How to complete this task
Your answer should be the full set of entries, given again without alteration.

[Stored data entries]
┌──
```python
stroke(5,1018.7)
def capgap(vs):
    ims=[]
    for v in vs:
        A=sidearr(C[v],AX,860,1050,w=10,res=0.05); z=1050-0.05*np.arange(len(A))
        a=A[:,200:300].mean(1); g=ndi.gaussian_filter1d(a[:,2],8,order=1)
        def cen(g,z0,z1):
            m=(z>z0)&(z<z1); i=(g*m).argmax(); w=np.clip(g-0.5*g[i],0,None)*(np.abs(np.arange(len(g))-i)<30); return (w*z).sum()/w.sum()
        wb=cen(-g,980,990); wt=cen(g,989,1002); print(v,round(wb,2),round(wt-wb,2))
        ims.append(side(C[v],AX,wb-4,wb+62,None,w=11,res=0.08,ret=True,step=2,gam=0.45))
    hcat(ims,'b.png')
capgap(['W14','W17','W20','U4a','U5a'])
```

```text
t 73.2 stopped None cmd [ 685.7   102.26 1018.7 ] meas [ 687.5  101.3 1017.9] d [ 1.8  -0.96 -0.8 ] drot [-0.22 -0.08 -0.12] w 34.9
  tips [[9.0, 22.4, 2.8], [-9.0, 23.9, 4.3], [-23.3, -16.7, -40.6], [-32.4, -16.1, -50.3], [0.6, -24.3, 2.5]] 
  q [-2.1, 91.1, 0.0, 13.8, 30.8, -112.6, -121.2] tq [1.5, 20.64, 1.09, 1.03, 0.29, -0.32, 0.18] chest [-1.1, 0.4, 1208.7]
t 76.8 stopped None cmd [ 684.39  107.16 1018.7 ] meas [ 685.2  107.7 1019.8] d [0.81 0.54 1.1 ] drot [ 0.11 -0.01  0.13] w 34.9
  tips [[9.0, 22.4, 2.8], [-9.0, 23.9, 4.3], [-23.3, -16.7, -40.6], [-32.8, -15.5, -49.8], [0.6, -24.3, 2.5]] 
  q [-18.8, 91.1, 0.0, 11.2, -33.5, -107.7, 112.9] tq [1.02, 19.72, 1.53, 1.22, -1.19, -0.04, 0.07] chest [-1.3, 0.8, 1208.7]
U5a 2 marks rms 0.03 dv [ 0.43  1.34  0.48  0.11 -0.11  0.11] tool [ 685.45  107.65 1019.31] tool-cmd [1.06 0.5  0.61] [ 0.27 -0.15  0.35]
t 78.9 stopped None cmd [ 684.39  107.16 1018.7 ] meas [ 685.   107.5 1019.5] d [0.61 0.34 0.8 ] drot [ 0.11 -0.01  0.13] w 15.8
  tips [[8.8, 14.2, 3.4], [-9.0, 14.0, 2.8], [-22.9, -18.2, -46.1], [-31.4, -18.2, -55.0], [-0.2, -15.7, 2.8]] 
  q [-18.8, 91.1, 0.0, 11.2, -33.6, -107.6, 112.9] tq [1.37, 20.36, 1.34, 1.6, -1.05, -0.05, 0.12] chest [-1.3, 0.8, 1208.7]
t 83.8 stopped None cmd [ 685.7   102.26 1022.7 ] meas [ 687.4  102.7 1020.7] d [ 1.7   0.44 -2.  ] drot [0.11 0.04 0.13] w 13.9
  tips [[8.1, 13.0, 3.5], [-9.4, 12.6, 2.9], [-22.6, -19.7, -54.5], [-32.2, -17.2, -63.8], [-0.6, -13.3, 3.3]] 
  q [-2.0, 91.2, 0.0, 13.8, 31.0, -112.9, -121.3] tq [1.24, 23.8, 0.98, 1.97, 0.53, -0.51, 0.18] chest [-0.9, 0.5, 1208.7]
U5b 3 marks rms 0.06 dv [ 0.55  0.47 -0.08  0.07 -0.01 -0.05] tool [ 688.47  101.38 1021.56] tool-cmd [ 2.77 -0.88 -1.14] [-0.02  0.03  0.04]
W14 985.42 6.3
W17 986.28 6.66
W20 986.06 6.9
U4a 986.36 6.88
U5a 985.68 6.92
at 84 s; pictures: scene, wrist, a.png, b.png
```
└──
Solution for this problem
```python
stroke(5,1018.7)
def capgap(vs):
    ims=[]
    for v in vs:
        A=sidearr(C[v],AX,860,1050,w=10,res=0.05); z=1050-0.05*np.arange(len(A))
        a=A[:,200:300].mean(1); g=ndi.gaussian_filter1d(a[:,2],8,order=1)
        def cen(g,z0,z1):
            m=(z>z0)&(z<z1); i=(g*m).argmax(); w=np.clip(g-0.5*g[i],0,None)*(np.abs(np.arange(len(g))-i)<30); return (w*z).sum()/w.sum()
        wb=cen(-g,980,990); wt=cen(g,989,1002); print(v,round(wb,2),round(wt-wb,2))
        ims.append(side(C[v],AX,wb-4,wb+62,None,w=11,res=0.08,ret=True,step=2,gam=0.45))
    hcat(ims,'b.png')
capgap(['W14','W17','W20','U4a','U5a'])
```

```text
t 73.2 stopped None cmd [ 685.7   102.26 1018.7 ] meas [ 687.5  101.3 1017.9] d [ 1.8  -0.96 -0.8 ] drot [-0.22 -0.08 -0.12] w 34.9
  tips [[9.0, 22.4, 2.8], [-9.0, 23.9, 4.3], [-23.3, -16.7, -40.6], [-32.4, -16.1, -50.3], [0.6, -24.3, 2.5]] 
  q [-2.1, 91.1, 0.0, 13.8, 30.8, -112.6, -121.2] tq [1.5, 20.64, 1.09, 1.03, 0.29, -0.32, 0.18] chest [-1.1, 0.4, 1208.7]
t 76.8 stopped None cmd [ 684.39  107.16 1018.7 ] meas [ 685.2  107.7 1019.8] d [0.81 0.54 1.1 ] drot [ 0.11 -0.01  0.13] w 34.9
  tips [[9.0, 22.4, 2.8], [-9.0, 23.9, 4.3], [-23.3, -16.7, -40.6], [-32.8, -15.5, -49.8], [0.6, -24.3, 2.5]] 
  q [-18.8, 91.1, 0.0, 11.2, -33.5, -107.7, 112.9] tq [1.02, 19.72, 1.53, 1.22, -1.19, -0.04, 0.07] chest [-1.3, 0.8, 1208.7]
U5a 2 marks rms 0.03 dv [ 0.43  1.34  0.48  0.11 -0.11  0.11] tool [ 685.45  107.65 1019.31] tool-cmd [1.06 0.5  0.61] [ 0.27 -0.15  0.35]
t 78.9 stopped None cmd [ 684.39  107.16 1018.7 ] meas [ 685.   107.5 1019.5] d [0.61 0.34 0.8 ] drot [ 0.11 -0.01  0.13] w 15.8
  tips [[8.8, 14.2, 3.4], [-9.0, 14.0, 2.8], [-22.9, -18.2, -46.1], [-31.4, -18.2, -55.0], [-0.2, -15.7, 2.8]] 
  q [-18.8, 91.1, 0.0, 11.2, -33.6, -107.6, 112.9] tq [1.37, 20.36, 1.34, 1.6, -1.05, -0.05, 0.12] chest [-1.3, 0.8, 1208.7]
t 83.8 stopped None cmd [ 685.7   102.26 1022.7 ] meas [ 687.4  102.7 1020.7] d [ 1.7   0.44 -2.  ] drot [0.11 0.04 0.13] w 13.9
  tips [[8.1, 13.0, 3.5], [-9.4, 12.6, 2.9], [-22.6, -19.7, -54.5], [-32.2, -17.2, -63.8], [-0.6, -13.3, 3.3]] 
  q [-2.0, 91.2, 0.0, 13.8, 31.0, -112.9, -121.3] tq [1.24, 23.8, 0.98, 1.97, 0.53, -0.51, 0.18] chest [-0.9, 0.5, 1208.7]
U5b 3 marks rms 0.06 dv [ 0.55  0.47 -0.08  0.07 -0.01 -0.05] tool [ 688.47  101.38 1021.56] tool-cmd [ 2.77 -0.88 -1.14] [-0.02  0.03  0.04]
W14 985.42 6.3
W17 986.28 6.66
W20 986.06 6.9
U4a 986.36 6.88
U5a 985.68 6.92
at 84 s; pictures: scene, wrist, a.png, b.png
```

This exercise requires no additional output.